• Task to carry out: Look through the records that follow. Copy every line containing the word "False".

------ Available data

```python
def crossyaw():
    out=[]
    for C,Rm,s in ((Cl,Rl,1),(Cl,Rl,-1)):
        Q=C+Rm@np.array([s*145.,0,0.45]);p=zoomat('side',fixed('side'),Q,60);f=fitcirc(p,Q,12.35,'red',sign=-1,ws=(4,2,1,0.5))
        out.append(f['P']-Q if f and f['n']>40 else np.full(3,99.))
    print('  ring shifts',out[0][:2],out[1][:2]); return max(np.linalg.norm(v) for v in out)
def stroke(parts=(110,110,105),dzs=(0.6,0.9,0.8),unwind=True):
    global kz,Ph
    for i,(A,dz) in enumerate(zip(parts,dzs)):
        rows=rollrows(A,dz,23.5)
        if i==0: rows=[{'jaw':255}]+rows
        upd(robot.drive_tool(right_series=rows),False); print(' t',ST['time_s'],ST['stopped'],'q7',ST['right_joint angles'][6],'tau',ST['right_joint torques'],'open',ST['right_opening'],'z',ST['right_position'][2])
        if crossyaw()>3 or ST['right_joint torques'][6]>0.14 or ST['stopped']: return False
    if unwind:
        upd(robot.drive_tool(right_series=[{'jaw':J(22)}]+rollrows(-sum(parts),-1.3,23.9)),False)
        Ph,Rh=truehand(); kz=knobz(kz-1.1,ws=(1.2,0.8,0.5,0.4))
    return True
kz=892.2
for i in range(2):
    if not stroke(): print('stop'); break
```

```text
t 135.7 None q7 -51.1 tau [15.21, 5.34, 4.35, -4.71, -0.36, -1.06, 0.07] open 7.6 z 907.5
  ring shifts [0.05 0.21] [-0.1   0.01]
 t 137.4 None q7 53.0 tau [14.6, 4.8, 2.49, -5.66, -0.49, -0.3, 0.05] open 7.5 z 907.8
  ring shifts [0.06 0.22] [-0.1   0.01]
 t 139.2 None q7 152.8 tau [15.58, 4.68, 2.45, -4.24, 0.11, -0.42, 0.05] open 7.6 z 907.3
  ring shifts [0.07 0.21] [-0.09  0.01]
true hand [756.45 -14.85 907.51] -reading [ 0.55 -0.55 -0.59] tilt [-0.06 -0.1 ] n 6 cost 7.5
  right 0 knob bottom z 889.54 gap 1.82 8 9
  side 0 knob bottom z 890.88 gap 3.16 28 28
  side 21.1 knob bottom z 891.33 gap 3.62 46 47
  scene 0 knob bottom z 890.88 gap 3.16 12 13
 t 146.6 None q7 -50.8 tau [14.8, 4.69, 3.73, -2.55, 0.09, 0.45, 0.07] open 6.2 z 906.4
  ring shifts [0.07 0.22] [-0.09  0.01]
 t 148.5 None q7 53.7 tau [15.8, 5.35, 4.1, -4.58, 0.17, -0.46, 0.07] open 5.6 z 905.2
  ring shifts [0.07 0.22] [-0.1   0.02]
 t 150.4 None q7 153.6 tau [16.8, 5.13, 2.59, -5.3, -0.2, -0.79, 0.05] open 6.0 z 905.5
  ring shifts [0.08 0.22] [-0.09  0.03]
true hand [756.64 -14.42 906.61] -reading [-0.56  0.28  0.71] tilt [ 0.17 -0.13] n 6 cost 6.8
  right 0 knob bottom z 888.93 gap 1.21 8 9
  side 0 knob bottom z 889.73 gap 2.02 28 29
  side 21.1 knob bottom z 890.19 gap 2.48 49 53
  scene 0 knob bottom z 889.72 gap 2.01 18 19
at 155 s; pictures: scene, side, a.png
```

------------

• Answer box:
        upd(robot.drive_tool(right_series=rows),False); print(' t',ST['time_s'],ST['stopped'],'q7',ST['right_joint angles'][6],'tau',ST['right_joint torques'],'open',ST['right_opening'],'z',ST['right_position'][2])
        if crossyaw()>3 or ST['right_joint torques'][6]>0.14 or ST['stopped']: return False
        upd(robot.drive_tool(right_series=[{'jaw':J(22)}]+rollrows(-sum(parts),-1.3,23.9)),False)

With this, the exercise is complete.